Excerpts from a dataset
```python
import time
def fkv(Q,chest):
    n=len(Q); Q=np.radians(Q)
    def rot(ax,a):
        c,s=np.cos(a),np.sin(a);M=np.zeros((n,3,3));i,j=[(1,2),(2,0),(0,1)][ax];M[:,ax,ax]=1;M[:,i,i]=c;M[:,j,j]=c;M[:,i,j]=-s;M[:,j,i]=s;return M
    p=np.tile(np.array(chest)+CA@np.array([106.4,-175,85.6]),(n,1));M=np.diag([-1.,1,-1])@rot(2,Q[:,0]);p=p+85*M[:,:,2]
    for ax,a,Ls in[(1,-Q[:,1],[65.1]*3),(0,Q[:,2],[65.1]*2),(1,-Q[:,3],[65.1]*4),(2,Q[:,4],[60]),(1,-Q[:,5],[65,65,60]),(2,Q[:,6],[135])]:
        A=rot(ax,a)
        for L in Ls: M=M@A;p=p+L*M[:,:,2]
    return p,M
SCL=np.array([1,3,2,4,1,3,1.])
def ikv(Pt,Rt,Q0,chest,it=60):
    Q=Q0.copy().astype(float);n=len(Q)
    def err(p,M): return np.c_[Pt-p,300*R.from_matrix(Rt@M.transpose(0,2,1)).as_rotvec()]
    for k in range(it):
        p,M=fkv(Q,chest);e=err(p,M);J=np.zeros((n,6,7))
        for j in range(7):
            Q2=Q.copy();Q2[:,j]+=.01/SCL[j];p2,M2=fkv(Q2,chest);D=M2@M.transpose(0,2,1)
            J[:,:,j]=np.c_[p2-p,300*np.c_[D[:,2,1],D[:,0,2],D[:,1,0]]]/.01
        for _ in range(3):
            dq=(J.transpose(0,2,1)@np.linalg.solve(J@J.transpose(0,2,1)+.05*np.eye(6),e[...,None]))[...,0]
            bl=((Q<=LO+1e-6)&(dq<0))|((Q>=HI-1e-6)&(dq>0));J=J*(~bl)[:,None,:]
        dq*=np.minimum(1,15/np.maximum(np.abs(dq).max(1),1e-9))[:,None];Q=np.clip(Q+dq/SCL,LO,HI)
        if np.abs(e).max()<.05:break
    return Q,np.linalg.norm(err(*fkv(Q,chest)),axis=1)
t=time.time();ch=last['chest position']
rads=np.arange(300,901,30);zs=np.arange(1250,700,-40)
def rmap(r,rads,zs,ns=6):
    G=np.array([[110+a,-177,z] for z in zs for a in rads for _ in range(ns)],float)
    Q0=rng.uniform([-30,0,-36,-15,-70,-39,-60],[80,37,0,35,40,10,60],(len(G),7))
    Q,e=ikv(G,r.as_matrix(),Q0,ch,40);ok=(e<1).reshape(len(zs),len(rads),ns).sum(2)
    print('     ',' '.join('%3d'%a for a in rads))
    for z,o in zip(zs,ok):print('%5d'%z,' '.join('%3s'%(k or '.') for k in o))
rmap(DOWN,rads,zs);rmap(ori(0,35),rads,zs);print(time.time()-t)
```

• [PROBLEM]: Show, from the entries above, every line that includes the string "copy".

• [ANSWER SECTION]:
    Q=Q0.copy().astype(float);n=len(Q)
            Q2=Q.copy();Q2[:,j]+=.01/SCL[j];p2,M2=fkv(Q2,chest);D=M2@M.transpose(0,2,1)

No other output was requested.